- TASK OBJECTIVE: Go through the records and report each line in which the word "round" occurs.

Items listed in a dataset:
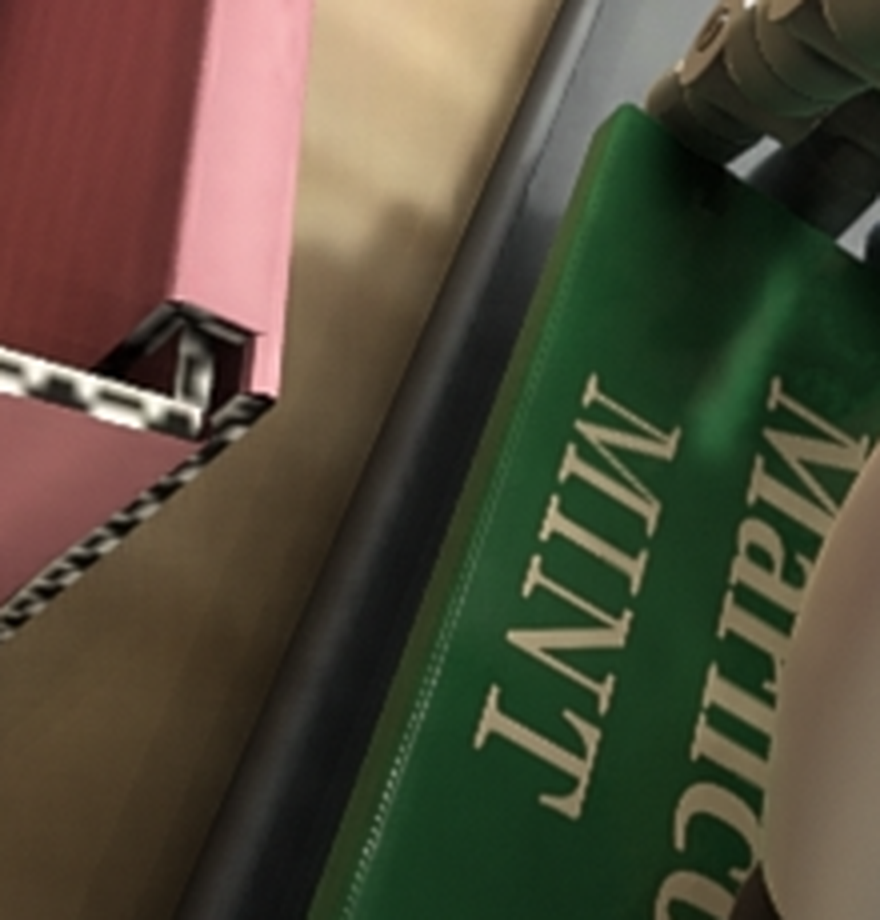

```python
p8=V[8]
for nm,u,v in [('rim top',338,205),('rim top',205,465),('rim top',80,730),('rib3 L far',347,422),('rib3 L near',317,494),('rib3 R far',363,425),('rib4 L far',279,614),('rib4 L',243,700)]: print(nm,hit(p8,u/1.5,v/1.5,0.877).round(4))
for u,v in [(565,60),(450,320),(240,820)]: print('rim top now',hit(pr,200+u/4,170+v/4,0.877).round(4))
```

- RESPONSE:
for nm,u,v in [('rim top',338,205),('rim top',205,465),('rim top',80,730),('rib3 L far',347,422),('rib3 L near',317,494),('rib3 R far',363,425),('rib4 L far',279,614),('rib4 L',243,700)]: print(nm,hit(p8,u/1.5,v/1.5,0.877).round(4))
for u,v in [(565,60),(450,320),(240,820)]: print('rim top now',hit(pr,200+u/4,170+v/4,0.877).round(4))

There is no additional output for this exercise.